The Baukunst model is contrarian in a specific way. While most emerging pre-seed funds mitigate risk through diversification - 60 companies, small checks, broad exposure - Kate and her partners made the opposite structural choice. Thirty to thirty-five companies. Check sizes that can fund an entire round. Ownership targets that look more like Series A terms applied at pre-seed valuations.
The founders she's looking for aren't twenty-three-year-olds with a pitch deck and a vision. They're mid-career operators who have spent years or decades developing knowledge so deep in a vertical that they can see problems nobody else can articulate. When those people finally decide to build, they tend to build with the kind of clarity that makes early investor selection easier.
"The early days are messy and magical, and they are what we live for."
Baukunst on the pre-seed momentHer thesis on founder-investor relationships is similarly specific. Kate isn't interested in passive capital deployment. She leads rounds, takes board seats, and describes her role as something between a first-call advisor and a professional fairy godmother - "when I wave my magic wand, a million dollars rains down on you." The irreverence is intentional. So is the accountability it implies.

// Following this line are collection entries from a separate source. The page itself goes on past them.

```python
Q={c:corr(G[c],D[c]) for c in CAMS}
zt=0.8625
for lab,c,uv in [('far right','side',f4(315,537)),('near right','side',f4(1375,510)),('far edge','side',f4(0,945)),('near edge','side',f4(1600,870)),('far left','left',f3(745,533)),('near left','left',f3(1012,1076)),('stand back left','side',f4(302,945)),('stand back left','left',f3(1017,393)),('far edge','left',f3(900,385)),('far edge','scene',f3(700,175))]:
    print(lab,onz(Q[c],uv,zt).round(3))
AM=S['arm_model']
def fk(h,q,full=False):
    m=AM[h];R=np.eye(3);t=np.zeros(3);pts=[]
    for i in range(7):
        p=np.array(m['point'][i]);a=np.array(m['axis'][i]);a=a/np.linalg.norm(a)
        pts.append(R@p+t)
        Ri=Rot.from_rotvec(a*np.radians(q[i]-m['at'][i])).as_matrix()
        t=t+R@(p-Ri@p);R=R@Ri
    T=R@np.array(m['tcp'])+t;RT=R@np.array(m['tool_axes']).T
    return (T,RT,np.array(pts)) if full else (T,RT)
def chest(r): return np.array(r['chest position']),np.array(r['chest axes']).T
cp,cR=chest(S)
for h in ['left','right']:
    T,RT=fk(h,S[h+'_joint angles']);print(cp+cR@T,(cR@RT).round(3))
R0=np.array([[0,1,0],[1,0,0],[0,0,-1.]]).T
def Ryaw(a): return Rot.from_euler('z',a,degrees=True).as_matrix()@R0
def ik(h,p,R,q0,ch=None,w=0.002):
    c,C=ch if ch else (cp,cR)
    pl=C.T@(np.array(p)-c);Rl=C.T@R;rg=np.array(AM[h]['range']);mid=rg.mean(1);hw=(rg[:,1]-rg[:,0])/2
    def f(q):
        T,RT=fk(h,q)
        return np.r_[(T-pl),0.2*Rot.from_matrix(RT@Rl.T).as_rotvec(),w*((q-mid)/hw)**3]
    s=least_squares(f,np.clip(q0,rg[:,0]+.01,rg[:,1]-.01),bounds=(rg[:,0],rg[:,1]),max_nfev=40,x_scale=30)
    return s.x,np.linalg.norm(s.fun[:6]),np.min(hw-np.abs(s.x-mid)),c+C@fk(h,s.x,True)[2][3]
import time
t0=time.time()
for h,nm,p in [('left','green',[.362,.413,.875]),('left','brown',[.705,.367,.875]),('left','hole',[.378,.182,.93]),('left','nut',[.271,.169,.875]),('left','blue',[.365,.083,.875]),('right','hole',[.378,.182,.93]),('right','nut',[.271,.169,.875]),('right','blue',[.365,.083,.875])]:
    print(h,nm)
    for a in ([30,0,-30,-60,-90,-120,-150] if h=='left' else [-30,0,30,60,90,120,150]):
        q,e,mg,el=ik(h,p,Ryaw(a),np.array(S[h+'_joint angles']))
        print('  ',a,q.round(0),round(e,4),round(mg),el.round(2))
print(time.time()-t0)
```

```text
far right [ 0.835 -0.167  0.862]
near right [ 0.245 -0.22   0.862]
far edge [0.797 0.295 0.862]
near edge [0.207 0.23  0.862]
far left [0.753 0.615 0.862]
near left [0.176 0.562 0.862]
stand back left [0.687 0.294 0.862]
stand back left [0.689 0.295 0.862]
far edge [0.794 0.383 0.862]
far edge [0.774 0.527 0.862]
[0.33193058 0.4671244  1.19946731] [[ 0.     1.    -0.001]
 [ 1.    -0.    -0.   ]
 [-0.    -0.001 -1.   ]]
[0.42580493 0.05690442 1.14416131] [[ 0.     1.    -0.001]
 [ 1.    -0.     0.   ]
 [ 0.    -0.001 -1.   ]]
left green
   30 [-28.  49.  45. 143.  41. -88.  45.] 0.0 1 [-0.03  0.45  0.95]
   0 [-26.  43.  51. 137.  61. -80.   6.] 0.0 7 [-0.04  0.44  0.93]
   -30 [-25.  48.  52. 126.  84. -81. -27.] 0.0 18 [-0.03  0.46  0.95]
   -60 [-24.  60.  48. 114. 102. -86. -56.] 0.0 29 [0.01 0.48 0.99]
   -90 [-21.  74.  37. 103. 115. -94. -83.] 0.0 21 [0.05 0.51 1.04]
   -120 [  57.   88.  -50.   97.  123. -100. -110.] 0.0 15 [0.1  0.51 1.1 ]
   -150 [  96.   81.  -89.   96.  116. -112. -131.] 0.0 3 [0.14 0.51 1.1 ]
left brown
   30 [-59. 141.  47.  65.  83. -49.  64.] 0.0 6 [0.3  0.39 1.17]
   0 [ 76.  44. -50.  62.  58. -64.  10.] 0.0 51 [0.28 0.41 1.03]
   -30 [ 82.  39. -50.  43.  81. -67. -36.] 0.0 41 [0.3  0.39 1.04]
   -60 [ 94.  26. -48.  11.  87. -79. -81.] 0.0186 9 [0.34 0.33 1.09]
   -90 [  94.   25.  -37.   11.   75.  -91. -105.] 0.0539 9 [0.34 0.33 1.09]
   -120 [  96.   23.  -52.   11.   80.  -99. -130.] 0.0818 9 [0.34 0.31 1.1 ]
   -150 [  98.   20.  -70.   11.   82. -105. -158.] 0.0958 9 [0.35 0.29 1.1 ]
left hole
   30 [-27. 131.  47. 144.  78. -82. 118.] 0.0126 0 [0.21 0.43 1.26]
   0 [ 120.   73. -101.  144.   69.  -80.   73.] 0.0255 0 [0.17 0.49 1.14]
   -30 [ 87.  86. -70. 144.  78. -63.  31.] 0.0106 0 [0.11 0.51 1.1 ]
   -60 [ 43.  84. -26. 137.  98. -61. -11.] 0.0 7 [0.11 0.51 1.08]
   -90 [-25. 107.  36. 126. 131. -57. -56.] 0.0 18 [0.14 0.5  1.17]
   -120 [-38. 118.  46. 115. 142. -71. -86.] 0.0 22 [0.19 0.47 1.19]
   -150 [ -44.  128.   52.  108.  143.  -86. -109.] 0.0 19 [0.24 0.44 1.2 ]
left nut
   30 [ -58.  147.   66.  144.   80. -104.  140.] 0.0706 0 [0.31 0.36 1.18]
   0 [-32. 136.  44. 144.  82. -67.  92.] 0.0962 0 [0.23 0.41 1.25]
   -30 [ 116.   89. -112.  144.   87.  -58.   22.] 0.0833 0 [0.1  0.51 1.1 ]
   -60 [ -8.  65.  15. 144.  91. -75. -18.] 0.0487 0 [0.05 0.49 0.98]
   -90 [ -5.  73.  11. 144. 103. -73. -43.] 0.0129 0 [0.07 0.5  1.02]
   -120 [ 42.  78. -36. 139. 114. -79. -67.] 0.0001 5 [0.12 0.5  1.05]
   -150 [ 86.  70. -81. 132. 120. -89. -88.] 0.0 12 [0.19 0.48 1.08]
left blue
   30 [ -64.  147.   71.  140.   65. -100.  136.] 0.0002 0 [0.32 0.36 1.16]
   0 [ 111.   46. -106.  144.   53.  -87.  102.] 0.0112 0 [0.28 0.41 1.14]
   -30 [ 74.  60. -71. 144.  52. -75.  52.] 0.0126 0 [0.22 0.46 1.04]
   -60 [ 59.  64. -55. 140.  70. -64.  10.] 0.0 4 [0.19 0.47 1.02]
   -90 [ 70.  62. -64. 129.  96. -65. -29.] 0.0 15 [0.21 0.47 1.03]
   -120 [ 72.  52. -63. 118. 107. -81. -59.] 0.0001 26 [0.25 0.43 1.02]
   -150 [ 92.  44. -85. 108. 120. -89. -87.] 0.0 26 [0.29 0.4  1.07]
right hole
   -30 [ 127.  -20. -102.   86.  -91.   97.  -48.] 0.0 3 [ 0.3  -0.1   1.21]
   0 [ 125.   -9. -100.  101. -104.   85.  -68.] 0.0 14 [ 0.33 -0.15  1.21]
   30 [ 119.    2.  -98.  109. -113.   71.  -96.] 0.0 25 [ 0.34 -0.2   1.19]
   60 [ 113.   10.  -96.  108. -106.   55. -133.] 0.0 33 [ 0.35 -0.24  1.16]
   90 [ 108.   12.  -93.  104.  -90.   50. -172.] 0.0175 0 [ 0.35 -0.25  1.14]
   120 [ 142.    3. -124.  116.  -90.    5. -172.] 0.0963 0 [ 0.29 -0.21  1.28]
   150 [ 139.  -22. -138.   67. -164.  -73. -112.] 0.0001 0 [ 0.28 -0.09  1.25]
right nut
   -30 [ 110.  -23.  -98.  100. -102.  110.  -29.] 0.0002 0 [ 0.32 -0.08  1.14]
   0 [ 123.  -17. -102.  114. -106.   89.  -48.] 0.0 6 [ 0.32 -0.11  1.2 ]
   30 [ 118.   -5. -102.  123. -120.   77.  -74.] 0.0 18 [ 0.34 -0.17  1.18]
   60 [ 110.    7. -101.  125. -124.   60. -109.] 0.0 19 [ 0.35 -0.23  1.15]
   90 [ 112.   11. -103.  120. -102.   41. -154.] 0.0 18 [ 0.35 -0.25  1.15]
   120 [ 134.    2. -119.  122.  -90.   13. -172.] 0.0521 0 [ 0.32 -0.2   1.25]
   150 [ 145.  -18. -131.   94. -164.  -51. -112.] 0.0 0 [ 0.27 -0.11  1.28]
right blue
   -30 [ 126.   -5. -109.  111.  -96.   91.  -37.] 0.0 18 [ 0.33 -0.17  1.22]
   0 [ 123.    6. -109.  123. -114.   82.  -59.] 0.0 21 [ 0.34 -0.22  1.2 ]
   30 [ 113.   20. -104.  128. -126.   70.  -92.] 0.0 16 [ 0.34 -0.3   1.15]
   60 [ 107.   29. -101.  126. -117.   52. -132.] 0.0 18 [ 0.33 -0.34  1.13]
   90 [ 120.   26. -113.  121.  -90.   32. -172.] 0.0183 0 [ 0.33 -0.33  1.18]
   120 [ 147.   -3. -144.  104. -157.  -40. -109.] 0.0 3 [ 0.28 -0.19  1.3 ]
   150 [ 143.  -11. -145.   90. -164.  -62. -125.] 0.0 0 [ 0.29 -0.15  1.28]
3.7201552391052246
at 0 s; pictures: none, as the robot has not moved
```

The Bobbie story captures the philosophy well. In 2018, Kate led a pre-seed investment in Bobbie Baby when founder Laura Modi was eight months pregnant. The conventional wisdom said it was the wrong time - wrong market window, wrong founder signal, too much personal complexity. Kate saw a founder with the right problem and the kind of investment in her own experience that makes for a compelling company. Years later, Laura Modi became a Baukunst LP. The relationship ran in both directions.
Baukunst's LP base reflects the same philosophy. Family offices founded by entrepreneurs. Former founders Kate had backed who came back around when she launched her own fund. Individuals and institutions behind landmark technology and design products. The capital came from people with pattern recognition - who had seen Kate operate up close and made a thesis based on what they observed.
"Recognize that we are the ones we've been waited for. No one's going to solve our problems for us."
"Lemons ripen faster than pearls." On why long-term venture investing requires patience that most funds don't have the structure to sustain.
"I like to think of myself as a professional fairy godmother and when I wave my magic wand, a million dollars rains down on you."
"Investing is kind of like voting for what you want to see in the world. If you win, a lot of people win, and I love it when that happens."